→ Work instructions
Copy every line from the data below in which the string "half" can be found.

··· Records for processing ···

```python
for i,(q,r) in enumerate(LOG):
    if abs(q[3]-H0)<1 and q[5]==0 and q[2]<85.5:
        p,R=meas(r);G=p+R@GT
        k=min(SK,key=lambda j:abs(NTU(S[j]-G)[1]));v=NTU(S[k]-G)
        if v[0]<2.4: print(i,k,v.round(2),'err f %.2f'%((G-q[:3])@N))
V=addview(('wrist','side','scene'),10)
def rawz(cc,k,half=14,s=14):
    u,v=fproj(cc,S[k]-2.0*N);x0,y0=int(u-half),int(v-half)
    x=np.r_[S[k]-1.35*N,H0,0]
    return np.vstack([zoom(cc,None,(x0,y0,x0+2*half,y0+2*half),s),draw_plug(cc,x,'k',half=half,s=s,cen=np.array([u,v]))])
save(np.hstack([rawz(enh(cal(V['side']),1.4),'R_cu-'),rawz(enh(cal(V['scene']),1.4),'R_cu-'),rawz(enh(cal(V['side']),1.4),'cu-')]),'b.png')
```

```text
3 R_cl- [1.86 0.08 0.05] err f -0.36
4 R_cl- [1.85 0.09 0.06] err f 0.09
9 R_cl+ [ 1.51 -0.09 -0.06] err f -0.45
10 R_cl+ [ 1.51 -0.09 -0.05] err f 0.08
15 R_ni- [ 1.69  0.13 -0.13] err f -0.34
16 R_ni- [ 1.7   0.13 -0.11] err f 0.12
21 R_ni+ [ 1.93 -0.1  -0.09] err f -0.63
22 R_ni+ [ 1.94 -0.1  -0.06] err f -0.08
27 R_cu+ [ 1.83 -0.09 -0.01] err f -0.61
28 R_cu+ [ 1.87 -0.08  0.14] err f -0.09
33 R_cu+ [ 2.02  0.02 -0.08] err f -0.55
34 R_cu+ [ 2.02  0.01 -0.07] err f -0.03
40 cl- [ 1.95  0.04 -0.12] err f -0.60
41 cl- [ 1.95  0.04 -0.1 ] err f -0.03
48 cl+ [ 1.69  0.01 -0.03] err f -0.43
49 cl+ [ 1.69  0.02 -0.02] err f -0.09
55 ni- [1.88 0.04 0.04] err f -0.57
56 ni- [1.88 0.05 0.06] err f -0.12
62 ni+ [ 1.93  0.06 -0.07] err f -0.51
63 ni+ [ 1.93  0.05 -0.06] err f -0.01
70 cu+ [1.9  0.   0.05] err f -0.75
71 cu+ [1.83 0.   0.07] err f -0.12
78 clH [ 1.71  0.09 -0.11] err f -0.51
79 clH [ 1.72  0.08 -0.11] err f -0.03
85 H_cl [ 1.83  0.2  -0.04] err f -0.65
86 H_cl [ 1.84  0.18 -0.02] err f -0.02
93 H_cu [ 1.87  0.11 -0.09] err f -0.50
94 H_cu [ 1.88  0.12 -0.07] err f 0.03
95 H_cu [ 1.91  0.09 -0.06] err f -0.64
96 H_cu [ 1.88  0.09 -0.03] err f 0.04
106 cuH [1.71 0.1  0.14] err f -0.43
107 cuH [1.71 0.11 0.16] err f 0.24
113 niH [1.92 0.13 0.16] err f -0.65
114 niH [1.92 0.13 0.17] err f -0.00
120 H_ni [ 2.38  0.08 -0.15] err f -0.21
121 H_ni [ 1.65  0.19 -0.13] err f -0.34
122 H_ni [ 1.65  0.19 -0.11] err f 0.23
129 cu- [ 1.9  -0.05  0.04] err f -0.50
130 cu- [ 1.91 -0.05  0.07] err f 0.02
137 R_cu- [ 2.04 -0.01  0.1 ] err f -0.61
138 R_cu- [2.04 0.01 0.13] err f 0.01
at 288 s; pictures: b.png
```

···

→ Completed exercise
def rawz(cc,k,half=14,s=14):
    u,v=fproj(cc,S[k]-2.0*N);x0,y0=int(u-half),int(v-half)
    return np.vstack([zoom(cc,None,(x0,y0,x0+2*half,y0+2*half),s),draw_plug(cc,x,'k',half=half,s=s,cen=np.array([u,v]))])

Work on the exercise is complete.